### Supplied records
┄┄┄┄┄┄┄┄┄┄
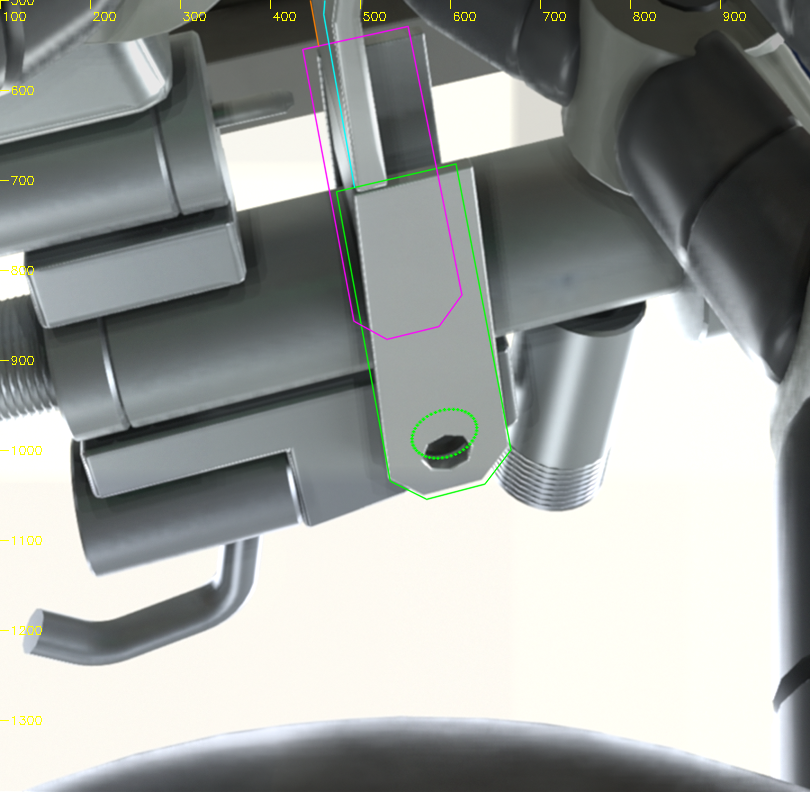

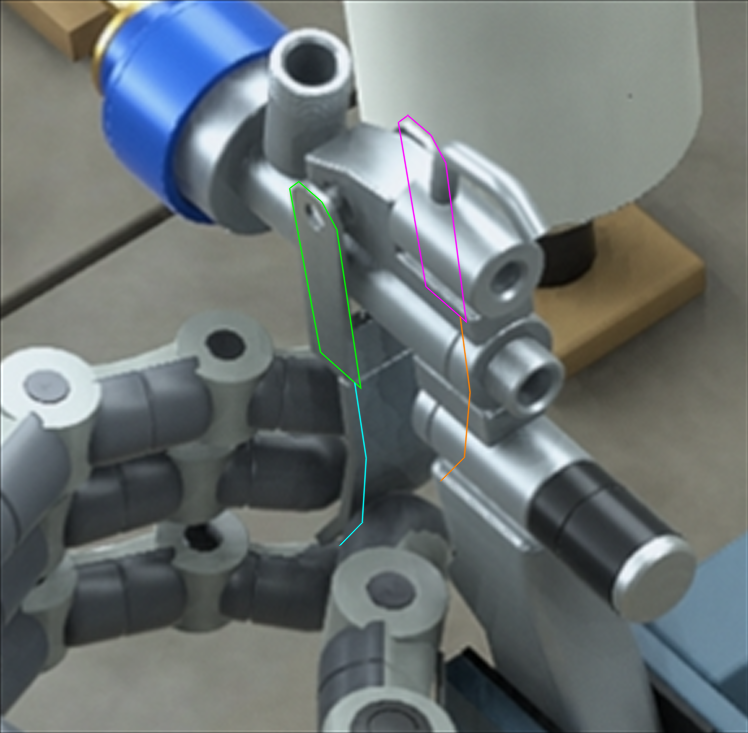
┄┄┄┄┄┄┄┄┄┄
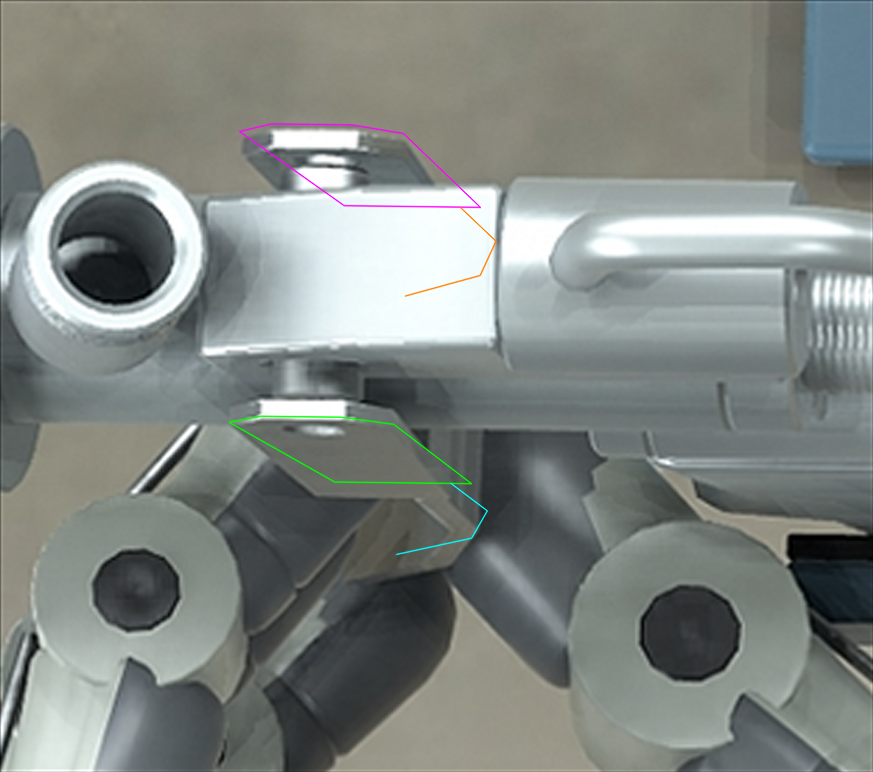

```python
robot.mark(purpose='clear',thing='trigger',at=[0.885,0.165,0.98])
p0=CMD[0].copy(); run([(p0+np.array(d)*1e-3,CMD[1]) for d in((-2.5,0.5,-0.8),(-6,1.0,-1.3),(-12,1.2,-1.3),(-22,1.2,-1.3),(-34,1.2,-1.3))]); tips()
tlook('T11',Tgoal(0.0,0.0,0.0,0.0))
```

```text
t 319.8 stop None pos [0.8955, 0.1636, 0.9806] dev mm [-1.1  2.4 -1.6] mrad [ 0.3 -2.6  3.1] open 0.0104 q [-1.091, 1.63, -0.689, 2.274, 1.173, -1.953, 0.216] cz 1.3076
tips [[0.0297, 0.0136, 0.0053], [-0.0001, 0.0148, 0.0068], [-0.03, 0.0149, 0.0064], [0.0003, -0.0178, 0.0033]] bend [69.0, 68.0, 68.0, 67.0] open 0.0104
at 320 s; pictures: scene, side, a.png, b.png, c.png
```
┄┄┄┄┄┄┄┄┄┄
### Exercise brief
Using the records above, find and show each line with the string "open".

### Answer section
t 319.8 stop None pos [0.8955, 0.1636, 0.9806] dev mm [-1.1  2.4 -1.6] mrad [ 0.3 -2.6  3.1] open 0.0104 q [-1.091, 1.63, -0.689, 2.274, 1.173, -1.953, 0.216] cz 1.3076
tips [[0.0297, 0.0136, 0.0053], [-0.0001, 0.0148, 0.0068], [-0.03, 0.0149, 0.0064], [0.0003, -0.0178, 0.0033]] bend [69.0, 68.0, 68.0, 67.0] open 0.0104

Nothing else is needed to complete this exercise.